The ancient mantra I recite—given to me by my guru so many years ago in a little ashrama overlooking the Indian Ocean— connects me with my inner source of resilience and strength. In Sanskrit, this inextinguishable core reverberates with eternity (sat), knowledge (cit) and great joy (ananda). This inner satcitananda light—according to tradition—becomes more perceivable during the darker Brahma Muhurta hours, which work together with the autumn season we are in now, to boost our meditation practices. Lights, after all, shine brighter in the dark.

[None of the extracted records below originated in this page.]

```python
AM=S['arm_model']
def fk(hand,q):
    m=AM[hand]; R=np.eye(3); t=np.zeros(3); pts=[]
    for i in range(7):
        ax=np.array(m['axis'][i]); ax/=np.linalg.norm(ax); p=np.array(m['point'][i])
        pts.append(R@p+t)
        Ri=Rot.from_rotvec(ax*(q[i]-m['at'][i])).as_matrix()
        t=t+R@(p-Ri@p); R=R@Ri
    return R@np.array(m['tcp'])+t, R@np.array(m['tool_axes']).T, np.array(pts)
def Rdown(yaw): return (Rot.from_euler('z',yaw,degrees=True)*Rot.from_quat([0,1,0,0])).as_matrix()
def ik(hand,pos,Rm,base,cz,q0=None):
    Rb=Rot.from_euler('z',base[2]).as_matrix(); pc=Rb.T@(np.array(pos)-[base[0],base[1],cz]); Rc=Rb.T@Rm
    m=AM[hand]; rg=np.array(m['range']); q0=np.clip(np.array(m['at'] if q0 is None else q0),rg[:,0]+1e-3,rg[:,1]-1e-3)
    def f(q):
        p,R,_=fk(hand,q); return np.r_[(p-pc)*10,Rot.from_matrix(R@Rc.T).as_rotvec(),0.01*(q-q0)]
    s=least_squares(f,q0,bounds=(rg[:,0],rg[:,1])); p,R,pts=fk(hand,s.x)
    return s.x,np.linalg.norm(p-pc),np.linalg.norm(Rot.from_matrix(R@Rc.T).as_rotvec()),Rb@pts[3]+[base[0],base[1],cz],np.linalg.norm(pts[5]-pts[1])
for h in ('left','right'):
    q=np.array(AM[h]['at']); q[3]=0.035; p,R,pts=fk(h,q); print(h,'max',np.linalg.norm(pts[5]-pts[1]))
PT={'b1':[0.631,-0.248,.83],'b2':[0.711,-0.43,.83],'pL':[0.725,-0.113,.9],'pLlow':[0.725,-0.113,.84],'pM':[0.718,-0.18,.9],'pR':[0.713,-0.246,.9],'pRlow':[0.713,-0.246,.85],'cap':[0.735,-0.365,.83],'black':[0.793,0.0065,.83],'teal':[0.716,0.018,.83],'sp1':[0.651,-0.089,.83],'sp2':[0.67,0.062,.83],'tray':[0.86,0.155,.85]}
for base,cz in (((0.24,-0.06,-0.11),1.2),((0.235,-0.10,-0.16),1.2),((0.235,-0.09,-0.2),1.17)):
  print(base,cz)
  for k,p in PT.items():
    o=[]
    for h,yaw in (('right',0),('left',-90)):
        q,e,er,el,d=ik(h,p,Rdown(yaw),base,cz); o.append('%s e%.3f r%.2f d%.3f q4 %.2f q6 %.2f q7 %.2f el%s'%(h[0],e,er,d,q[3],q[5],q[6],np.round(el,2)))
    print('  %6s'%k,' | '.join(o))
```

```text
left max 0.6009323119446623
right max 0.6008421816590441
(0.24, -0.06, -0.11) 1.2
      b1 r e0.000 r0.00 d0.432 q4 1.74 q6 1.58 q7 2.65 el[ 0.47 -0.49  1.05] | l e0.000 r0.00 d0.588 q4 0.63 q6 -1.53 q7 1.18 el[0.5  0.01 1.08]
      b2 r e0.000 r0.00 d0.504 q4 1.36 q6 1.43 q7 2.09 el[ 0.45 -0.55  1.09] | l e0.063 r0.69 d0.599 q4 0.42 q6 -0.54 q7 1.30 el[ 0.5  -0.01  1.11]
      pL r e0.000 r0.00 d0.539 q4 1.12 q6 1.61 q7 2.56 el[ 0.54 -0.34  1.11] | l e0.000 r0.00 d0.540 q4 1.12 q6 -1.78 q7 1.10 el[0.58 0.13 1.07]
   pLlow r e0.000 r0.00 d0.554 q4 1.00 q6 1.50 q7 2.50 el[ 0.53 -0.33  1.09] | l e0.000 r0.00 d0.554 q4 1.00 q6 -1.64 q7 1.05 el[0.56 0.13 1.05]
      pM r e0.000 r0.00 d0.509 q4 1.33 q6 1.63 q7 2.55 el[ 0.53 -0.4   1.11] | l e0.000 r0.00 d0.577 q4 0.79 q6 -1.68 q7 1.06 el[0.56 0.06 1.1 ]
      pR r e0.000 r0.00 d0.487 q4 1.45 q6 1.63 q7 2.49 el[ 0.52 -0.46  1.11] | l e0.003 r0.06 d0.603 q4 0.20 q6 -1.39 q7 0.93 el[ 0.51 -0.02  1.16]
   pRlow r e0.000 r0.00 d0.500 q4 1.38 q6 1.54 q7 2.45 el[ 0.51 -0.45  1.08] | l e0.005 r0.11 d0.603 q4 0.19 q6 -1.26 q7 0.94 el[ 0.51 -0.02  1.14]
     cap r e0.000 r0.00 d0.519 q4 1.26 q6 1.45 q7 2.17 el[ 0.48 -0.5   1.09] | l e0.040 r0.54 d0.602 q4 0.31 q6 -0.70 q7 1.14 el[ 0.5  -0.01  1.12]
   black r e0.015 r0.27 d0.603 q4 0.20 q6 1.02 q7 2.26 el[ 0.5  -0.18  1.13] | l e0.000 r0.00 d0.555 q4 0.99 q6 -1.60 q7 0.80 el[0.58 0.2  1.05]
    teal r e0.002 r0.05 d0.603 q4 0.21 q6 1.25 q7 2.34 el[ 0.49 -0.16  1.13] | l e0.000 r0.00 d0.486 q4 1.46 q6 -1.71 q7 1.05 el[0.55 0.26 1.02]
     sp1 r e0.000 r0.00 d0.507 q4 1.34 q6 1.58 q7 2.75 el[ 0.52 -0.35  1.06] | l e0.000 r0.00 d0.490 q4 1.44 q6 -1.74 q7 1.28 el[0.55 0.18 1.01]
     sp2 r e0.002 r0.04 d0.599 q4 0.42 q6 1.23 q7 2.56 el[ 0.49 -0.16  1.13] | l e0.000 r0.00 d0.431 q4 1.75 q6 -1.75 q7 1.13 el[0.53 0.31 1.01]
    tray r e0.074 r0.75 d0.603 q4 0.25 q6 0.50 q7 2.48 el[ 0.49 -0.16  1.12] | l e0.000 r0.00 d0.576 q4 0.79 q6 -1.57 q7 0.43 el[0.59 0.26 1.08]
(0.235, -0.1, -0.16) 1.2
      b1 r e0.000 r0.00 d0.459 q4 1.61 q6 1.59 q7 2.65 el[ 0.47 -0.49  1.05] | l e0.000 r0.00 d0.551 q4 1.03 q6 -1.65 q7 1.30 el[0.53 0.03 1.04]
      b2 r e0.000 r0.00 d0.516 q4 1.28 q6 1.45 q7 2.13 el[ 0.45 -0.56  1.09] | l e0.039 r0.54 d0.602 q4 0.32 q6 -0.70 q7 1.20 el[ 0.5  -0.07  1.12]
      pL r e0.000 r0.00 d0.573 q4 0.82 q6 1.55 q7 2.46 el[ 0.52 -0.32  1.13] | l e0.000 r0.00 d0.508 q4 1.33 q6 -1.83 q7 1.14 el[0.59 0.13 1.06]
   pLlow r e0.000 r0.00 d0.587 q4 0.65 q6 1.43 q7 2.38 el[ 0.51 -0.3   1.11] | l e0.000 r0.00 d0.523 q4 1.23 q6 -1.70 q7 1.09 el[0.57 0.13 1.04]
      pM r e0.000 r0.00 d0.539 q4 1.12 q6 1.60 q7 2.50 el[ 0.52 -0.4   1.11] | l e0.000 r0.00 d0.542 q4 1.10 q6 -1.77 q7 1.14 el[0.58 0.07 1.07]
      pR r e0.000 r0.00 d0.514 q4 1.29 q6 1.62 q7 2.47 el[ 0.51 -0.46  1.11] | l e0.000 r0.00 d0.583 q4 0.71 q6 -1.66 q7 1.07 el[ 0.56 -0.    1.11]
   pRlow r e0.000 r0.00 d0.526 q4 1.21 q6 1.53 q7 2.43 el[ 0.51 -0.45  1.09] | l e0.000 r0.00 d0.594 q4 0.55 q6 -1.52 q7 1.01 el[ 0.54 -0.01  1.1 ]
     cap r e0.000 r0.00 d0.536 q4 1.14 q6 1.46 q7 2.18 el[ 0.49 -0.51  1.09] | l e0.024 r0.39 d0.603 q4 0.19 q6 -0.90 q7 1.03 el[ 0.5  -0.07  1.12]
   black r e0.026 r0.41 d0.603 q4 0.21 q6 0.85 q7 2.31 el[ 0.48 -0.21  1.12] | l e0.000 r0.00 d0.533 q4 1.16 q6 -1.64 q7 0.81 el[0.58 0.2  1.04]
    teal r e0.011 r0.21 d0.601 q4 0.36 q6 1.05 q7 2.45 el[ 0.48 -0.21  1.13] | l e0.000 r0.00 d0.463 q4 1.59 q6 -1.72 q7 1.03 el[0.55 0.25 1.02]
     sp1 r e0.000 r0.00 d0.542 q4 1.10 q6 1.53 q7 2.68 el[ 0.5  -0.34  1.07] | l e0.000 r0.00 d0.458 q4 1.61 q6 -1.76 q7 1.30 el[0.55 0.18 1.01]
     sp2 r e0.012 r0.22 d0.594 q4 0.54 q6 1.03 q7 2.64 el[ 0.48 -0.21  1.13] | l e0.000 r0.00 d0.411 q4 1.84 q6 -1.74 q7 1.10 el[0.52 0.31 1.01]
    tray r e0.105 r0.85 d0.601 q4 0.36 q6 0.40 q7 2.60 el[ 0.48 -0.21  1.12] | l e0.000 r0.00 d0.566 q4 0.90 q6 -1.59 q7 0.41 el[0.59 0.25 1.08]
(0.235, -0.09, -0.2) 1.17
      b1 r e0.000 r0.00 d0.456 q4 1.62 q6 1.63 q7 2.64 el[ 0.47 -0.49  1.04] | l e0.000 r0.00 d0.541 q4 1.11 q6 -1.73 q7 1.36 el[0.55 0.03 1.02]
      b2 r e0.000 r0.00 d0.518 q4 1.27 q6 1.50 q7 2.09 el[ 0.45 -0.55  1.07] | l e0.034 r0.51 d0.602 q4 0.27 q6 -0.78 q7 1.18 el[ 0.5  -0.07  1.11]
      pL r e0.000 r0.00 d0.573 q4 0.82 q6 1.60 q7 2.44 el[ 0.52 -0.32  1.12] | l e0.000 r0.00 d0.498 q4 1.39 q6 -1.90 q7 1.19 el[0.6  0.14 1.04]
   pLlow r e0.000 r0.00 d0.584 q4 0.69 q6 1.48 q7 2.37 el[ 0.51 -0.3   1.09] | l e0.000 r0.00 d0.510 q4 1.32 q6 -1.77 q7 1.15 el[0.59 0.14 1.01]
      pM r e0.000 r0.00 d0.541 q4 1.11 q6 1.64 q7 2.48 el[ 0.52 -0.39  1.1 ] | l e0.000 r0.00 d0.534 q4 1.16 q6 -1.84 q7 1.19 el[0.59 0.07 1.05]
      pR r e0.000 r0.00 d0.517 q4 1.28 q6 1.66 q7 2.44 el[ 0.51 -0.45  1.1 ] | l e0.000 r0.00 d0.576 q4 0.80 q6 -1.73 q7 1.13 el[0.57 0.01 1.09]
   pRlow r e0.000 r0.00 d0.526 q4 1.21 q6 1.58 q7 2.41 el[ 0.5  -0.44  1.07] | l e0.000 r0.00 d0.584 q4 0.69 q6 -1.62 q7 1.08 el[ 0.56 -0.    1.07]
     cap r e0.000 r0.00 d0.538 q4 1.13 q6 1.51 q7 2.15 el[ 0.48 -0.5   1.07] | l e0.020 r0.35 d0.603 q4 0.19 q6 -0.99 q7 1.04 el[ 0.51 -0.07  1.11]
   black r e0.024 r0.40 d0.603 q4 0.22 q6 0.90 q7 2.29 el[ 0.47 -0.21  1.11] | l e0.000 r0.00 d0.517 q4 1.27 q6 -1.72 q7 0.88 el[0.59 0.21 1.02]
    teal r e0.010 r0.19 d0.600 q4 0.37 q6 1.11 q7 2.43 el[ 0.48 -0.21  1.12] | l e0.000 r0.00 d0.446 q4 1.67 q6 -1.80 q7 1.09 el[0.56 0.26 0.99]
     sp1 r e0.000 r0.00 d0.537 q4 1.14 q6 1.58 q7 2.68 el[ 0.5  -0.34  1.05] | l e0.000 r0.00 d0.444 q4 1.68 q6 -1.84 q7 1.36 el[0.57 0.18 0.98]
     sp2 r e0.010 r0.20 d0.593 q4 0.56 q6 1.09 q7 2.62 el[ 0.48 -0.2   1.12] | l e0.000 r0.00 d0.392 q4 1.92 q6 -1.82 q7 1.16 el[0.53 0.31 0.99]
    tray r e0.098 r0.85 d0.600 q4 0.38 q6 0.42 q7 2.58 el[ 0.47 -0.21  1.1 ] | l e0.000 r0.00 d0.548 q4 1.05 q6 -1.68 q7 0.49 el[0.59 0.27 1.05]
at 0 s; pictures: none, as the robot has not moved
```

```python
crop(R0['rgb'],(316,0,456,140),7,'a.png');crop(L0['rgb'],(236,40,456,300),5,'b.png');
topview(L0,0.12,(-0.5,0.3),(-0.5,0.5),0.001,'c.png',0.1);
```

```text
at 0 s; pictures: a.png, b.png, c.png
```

In the friendly darkness before dawn, I begin my day with early morning japa, or mantra meditation. Sitting in a lotus posture, or padmasana—named after the lotus upon which Brahma meditated—I light a little candle on my altar, and give myself to my mantra. After doing so, I feel more equipped to navigate gracefully through the hours that follow, no matter how dark they become.

If not gracefully, then at least with the confidence that the day will likely present me with diverse opportunities to further deepen my practice.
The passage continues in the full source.